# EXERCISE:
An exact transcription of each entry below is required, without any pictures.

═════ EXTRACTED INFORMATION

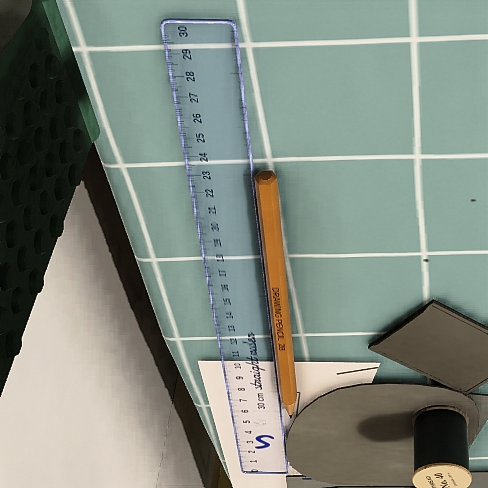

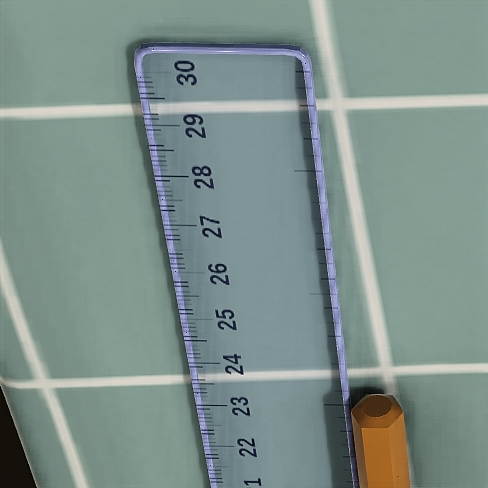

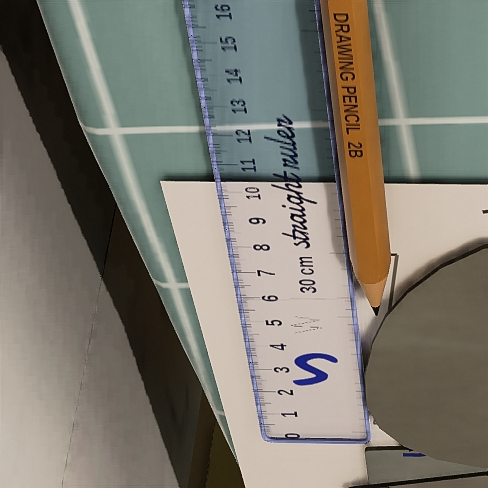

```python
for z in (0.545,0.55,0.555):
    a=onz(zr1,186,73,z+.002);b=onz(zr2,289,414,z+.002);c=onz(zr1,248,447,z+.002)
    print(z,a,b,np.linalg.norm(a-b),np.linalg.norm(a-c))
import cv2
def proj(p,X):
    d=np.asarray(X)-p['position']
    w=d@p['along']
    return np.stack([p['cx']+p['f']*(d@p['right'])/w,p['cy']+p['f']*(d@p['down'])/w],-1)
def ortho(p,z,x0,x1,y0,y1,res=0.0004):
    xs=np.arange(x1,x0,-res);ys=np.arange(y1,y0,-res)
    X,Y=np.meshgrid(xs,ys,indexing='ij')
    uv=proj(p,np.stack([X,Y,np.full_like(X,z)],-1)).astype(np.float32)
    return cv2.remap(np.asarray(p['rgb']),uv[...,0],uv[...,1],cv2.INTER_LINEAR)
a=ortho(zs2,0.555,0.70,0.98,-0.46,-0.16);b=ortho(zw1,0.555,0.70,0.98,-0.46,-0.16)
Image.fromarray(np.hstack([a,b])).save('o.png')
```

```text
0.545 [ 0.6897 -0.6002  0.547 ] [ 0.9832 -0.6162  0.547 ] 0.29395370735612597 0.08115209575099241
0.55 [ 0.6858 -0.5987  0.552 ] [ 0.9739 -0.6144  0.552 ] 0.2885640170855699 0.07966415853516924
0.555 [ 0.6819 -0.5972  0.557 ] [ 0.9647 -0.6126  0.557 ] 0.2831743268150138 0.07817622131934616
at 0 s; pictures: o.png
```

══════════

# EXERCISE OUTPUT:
```python
for z in (0.545,0.55,0.555):
    a=onz(zr1,186,73,z+.002);b=onz(zr2,289,414,z+.002);c=onz(zr1,248,447,z+.002)
    print(z,a,b,np.linalg.norm(a-b),np.linalg.norm(a-c))
import cv2
def proj(p,X):
    d=np.asarray(X)-p['position']
    w=d@p['along']
    return np.stack([p['cx']+p['f']*(d@p['right'])/w,p['cy']+p['f']*(d@p['down'])/w],-1)
def ortho(p,z,x0,x1,y0,y1,res=0.0004):
    xs=np.arange(x1,x0,-res);ys=np.arange(y1,y0,-res)
    X,Y=np.meshgrid(xs,ys,indexing='ij')
    uv=proj(p,np.stack([X,Y,np.full_like(X,z)],-1)).astype(np.float32)
    return cv2.remap(np.asarray(p['rgb']),uv[...,0],uv[...,1],cv2.INTER_LINEAR)
a=ortho(zs2,0.555,0.70,0.98,-0.46,-0.16);b=ortho(zw1,0.555,0.70,0.98,-0.46,-0.16)
Image.fromarray(np.hstack([a,b])).save('o.png')
```

```text
0.545 [ 0.6897 -0.6002  0.547 ] [ 0.9832 -0.6162  0.547 ] 0.29395370735612597 0.08115209575099241
0.55 [ 0.6858 -0.5987  0.552 ] [ 0.9739 -0.6144  0.552 ] 0.2885640170855699 0.07966415853516924
0.555 [ 0.6819 -0.5972  0.557 ] [ 0.9647 -0.6126  0.557 ] 0.2831743268150138 0.07817622131934616
at 0 s; pictures: o.png
```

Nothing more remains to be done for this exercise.